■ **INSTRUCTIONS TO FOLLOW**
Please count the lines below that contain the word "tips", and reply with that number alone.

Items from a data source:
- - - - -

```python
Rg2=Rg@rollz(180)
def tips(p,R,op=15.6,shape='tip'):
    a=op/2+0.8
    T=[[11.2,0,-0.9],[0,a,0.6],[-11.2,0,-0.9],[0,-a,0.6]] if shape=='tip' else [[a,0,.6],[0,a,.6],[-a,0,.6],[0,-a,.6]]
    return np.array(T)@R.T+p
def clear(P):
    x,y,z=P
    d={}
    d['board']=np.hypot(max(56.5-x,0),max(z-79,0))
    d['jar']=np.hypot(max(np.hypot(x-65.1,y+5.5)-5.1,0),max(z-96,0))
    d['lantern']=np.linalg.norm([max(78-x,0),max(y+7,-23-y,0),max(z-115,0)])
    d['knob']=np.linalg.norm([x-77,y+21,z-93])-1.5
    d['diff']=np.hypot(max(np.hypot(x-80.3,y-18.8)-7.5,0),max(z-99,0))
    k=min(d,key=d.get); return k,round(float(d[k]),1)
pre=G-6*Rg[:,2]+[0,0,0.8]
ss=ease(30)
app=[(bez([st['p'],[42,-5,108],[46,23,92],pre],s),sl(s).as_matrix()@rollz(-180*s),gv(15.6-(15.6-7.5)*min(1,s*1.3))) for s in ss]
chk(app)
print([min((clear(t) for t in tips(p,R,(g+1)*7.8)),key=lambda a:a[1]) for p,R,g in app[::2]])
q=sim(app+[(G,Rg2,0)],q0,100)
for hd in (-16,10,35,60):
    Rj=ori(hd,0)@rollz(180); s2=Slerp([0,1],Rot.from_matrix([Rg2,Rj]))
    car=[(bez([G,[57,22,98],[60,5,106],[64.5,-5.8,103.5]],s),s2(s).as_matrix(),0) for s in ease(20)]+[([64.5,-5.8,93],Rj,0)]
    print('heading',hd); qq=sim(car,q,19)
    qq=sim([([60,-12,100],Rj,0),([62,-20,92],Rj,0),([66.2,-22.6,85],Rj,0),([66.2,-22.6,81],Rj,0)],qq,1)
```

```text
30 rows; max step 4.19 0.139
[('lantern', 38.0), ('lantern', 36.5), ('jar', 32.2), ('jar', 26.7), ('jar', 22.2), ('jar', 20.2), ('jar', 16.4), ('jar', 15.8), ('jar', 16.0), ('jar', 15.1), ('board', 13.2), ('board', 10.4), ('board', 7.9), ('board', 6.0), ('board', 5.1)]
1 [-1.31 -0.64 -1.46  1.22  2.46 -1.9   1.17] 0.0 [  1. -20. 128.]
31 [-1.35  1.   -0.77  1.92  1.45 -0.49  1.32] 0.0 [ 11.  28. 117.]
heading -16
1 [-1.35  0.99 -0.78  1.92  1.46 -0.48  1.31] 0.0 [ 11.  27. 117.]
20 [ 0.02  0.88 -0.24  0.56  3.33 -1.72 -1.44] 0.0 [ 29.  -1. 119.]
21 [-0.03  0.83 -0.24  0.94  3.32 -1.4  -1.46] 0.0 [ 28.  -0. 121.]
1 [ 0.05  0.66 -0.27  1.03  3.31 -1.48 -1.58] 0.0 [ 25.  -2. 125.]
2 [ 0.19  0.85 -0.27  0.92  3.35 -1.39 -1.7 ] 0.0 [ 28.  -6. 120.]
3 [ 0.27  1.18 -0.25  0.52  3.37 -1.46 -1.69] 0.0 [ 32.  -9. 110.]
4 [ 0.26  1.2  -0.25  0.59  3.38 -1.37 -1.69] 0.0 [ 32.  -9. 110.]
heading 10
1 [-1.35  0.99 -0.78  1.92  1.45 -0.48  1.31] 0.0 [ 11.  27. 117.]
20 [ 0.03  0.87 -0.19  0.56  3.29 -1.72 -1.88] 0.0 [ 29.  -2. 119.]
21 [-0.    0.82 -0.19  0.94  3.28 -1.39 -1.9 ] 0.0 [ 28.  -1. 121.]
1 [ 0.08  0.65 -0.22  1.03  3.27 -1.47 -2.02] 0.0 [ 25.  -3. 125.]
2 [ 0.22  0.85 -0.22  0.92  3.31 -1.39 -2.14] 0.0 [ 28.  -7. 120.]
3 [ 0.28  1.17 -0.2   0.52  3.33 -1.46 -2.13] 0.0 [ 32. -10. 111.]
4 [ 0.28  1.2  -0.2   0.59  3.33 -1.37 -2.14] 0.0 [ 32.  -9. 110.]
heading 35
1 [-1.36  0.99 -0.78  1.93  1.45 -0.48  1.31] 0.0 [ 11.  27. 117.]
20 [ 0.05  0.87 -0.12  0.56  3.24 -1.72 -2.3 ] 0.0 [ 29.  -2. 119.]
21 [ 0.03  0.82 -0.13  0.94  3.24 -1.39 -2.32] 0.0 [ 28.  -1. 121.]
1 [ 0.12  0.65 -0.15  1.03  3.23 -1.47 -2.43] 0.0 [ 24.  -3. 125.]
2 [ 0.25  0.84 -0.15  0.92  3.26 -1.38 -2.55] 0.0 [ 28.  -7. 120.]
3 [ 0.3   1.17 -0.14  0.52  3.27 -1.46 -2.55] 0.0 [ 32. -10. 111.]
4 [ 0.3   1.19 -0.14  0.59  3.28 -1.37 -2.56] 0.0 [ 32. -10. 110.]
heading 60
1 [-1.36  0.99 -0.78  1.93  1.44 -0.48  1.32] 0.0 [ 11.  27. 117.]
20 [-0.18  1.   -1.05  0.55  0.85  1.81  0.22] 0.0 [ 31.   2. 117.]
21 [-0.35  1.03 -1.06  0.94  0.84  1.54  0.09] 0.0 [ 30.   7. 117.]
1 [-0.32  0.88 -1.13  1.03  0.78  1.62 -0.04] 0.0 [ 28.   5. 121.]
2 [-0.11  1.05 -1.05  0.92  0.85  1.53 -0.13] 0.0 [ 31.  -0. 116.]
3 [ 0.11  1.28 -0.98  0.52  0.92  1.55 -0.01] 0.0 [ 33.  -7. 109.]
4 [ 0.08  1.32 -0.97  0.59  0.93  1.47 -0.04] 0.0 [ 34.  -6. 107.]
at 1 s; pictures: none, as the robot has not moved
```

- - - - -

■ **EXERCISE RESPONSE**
2